Decidiu enviar alguns exemplares das narrativas da mulher a um editor, seu amigo. Queria que ela se certificasse que o que ele lhe dizia não se tratava de insegurança sua, antes de amor. Tentava protegê-la da pancada que se leva nas rejeições. O Editor, Frank Black, demorou poucos dias a analisá-los. A resposta foi peremptória. Vira-se perante revelação de grande qualidade. Aquela pessoa teria a capacidade de transmitir o que havia sido dito muitas vezes, antes de si, numa voz que soava diferente. Poderia mapear, sem dificuldade, as leituras que a suportavam. Afigurava-se, contudo, que a estrada paralela às linhas dos Mestres, havia sido encontrada sem grande dificuldade. Encerrava uma naturalidade intrínseca. Frederik incrédulo. Segurava na missiva do amigo com as mãos inseguras de quem carrega uma péssima notícia. Remeteu, então, escritos seus. Não identificou o autor em nenhum dos envios. O amigo arrasou as suas histórias, apontando-lhes algumas das falhas que ele atribuía ao trabalho da mulher. Aterrado releu inúmeras vezes a escrita de Alice e a sua. Incapaz de ver o mesmo que o amigo, considerou estar louco. Voltou a olhar para as cartas de resposta confirmando que Alice era talentosa e ele sofrível. Enviou os mesmos textos a mais quatro pessoas da área, entre amigos e conhecidos. As respostas coincidiram, no essencial. Chorou. Sentiu-se perdido. Interrogou-se à exaustão. Repensou a existência enquanto escritor. Não se rendeu. Queimou as cartas. Arrumou as criações de ambos nos lugares. Retomou o quotidiano doméstico. As discussões atingiram a intensidade de manifestações na rua. Combativo nas tentativas de dissuadir Alice da sua “arte”. Sem remorso.
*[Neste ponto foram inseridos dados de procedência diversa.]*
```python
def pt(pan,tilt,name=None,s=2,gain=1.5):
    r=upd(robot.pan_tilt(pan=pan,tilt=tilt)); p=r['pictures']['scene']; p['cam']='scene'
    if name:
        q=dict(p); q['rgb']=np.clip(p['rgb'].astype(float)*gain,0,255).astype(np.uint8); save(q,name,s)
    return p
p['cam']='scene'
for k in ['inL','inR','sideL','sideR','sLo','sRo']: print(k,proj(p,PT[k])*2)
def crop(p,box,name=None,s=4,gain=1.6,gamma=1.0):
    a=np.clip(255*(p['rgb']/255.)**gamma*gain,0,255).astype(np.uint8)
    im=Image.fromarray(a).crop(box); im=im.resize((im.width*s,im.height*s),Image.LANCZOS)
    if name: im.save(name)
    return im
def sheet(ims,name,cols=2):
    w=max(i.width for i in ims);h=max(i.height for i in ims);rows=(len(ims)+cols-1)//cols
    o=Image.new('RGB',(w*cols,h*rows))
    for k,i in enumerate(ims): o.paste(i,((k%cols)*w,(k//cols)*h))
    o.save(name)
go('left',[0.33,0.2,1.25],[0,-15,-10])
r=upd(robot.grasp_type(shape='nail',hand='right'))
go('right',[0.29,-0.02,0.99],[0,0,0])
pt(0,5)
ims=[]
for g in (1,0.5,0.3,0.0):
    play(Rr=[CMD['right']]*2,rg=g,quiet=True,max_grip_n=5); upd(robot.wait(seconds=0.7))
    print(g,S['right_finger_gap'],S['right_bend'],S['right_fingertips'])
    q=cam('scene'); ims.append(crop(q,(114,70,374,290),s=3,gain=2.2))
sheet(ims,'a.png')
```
Naquela manhã viu-a despir-se para tomar banho. Escondera-lhe os lápis de cera com que ela adorava escrever nos azulejos. Esperava ouvir-lhe a raiva nos gritos, nos impropérios. Durante vinte minutos o silêncio fora ensurdecedor. Não fosse a água continuar a cair irregularmente, interrompida pelo corpo de Alice e pelos seus movimentos e Frederik sozinho. Sentou-se sobre o tampo fechado da sanita verde, encarando o cortinado opaco com os olhos mortiços. Não ousou chamá-la. Aguardou. Pela primeira vez tinha agido de maneira concreta para a impedir do delírio. Iniciara, nesse dia, a derradeira oposição. Não mais seria benevolente, ou permissivo. Ela abriu a cortina. Frederik olhou para os seios antes de qualquer outra parte do corpo. Era o que mais gostava nela. Horrorizado, observou-a coberta de sangue. Alice utilizara a lâmina da sua gillette na barriga.